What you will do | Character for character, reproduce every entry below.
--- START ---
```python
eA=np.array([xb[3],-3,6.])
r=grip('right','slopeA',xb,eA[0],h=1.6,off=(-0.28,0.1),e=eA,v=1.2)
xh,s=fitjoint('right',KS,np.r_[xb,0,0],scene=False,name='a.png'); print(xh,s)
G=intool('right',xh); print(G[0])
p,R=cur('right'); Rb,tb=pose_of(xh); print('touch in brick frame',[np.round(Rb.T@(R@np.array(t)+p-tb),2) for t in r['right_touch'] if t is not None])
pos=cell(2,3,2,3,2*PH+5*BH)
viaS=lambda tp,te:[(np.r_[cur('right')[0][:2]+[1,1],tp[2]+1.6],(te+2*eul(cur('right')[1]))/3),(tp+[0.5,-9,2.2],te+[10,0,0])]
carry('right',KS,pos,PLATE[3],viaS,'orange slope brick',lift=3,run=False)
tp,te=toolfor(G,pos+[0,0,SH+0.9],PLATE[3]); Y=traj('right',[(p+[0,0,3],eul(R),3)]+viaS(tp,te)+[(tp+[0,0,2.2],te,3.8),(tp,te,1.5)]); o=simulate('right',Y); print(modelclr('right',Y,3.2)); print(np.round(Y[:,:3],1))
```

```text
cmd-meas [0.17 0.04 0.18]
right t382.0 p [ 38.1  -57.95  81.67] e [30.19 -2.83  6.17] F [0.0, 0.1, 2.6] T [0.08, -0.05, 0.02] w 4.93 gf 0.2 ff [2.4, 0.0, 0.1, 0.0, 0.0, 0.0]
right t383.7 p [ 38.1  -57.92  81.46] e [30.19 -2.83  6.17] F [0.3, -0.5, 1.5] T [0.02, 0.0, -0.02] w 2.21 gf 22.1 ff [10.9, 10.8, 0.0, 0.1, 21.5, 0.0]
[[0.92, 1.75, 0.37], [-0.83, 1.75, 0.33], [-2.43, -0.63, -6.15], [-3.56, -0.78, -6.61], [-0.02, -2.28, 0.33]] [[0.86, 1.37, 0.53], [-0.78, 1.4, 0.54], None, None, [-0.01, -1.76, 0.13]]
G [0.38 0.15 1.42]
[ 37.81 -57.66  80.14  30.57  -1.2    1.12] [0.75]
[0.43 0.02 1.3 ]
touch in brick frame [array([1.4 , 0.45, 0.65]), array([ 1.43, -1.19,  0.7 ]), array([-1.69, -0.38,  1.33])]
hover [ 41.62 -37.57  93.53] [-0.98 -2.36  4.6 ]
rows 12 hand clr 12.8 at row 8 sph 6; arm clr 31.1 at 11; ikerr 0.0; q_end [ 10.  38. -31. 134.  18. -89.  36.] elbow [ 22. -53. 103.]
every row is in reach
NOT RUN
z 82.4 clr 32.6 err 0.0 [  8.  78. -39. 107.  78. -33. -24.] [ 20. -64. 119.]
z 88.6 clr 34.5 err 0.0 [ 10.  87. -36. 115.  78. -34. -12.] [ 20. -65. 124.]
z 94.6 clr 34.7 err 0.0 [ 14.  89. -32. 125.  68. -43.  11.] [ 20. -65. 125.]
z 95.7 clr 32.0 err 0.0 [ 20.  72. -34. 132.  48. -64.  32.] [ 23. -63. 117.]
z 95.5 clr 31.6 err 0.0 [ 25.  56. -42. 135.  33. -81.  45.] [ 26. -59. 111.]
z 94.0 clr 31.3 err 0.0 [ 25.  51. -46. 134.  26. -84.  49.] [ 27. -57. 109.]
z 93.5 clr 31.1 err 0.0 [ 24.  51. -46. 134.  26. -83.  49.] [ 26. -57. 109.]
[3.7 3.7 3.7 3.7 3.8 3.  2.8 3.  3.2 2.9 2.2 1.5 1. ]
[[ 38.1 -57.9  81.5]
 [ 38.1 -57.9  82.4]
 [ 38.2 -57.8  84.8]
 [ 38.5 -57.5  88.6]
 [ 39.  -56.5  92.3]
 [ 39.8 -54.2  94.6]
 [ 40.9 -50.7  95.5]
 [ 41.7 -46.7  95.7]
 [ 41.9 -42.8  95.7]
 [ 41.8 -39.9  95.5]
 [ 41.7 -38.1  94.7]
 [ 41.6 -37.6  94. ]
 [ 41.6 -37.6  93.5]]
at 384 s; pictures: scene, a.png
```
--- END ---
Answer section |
```python
eA=np.array([xb[3],-3,6.])
r=grip('right','slopeA',xb,eA[0],h=1.6,off=(-0.28,0.1),e=eA,v=1.2)
xh,s=fitjoint('right',KS,np.r_[xb,0,0],scene=False,name='a.png'); print(xh,s)
G=intool('right',xh); print(G[0])
p,R=cur('right'); Rb,tb=pose_of(xh); print('touch in brick frame',[np.round(Rb.T@(R@np.array(t)+p-tb),2) for t in r['right_touch'] if t is not None])
pos=cell(2,3,2,3,2*PH+5*BH)
viaS=lambda tp,te:[(np.r_[cur('right')[0][:2]+[1,1],tp[2]+1.6],(te+2*eul(cur('right')[1]))/3),(tp+[0.5,-9,2.2],te+[10,0,0])]
carry('right',KS,pos,PLATE[3],viaS,'orange slope brick',lift=3,run=False)
tp,te=toolfor(G,pos+[0,0,SH+0.9],PLATE[3]); Y=traj('right',[(p+[0,0,3],eul(R),3)]+viaS(tp,te)+[(tp+[0,0,2.2],te,3.8),(tp,te,1.5)]); o=simulate('right',Y); print(modelclr('right',Y,3.2)); print(np.round(Y[:,:3],1))
```

```text
cmd-meas [0.17 0.04 0.18]
right t382.0 p [ 38.1  -57.95  81.67] e [30.19 -2.83  6.17] F [0.0, 0.1, 2.6] T [0.08, -0.05, 0.02] w 4.93 gf 0.2 ff [2.4, 0.0, 0.1, 0.0, 0.0, 0.0]
right t383.7 p [ 38.1  -57.92  81.46] e [30.19 -2.83  6.17] F [0.3, -0.5, 1.5] T [0.02, 0.0, -0.02] w 2.21 gf 22.1 ff [10.9, 10.8, 0.0, 0.1, 21.5, 0.0]
[[0.92, 1.75, 0.37], [-0.83, 1.75, 0.33], [-2.43, -0.63, -6.15], [-3.56, -0.78, -6.61], [-0.02, -2.28, 0.33]] [[0.86, 1.37, 0.53], [-0.78, 1.4, 0.54], None, None, [-0.01, -1.76, 0.13]]
G [0.38 0.15 1.42]
[ 37.81 -57.66  80.14  30.57  -1.2    1.12] [0.75]
[0.43 0.02 1.3 ]
touch in brick frame [array([1.4 , 0.45, 0.65]), array([ 1.43, -1.19,  0.7 ]), array([-1.69, -0.38,  1.33])]
hover [ 41.62 -37.57  93.53] [-0.98 -2.36  4.6 ]
rows 12 hand clr 12.8 at row 8 sph 6; arm clr 31.1 at 11; ikerr 0.0; q_end [ 10.  38. -31. 134.  18. -89.  36.] elbow [ 22. -53. 103.]
every row is in reach
NOT RUN
z 82.4 clr 32.6 err 0.0 [  8.  78. -39. 107.  78. -33. -24.] [ 20. -64. 119.]
z 88.6 clr 34.5 err 0.0 [ 10.  87. -36. 115.  78. -34. -12.] [ 20. -65. 124.]
z 94.6 clr 34.7 err 0.0 [ 14.  89. -32. 125.  68. -43.  11.] [ 20. -65. 125.]
z 95.7 clr 32.0 err 0.0 [ 20.  72. -34. 132.  48. -64.  32.] [ 23. -63. 117.]
z 95.5 clr 31.6 err 0.0 [ 25.  56. -42. 135.  33. -81.  45.] [ 26. -59. 111.]
z 94.0 clr 31.3 err 0.0 [ 25.  51. -46. 134.  26. -84.  49.] [ 27. -57. 109.]
z 93.5 clr 31.1 err 0.0 [ 24.  51. -46. 134.  26. -83.  49.] [ 26. -57. 109.]
[3.7 3.7 3.7 3.7 3.8 3.  2.8 3.  3.2 2.9 2.2 1.5 1. ]
[[ 38.1 -57.9  81.5]
 [ 38.1 -57.9  82.4]
 [ 38.2 -57.8  84.8]
 [ 38.5 -57.5  88.6]
 [ 39.  -56.5  92.3]
 [ 39.8 -54.2  94.6]
 [ 40.9 -50.7  95.5]
 [ 41.7 -46.7  95.7]
 [ 41.9 -42.8  95.7]
 [ 41.8 -39.9  95.5]
 [ 41.7 -38.1  94.7]
 [ 41.6 -37.6  94. ]
 [ 41.6 -37.6  93.5]]
at 384 s; pictures: scene, a.png
```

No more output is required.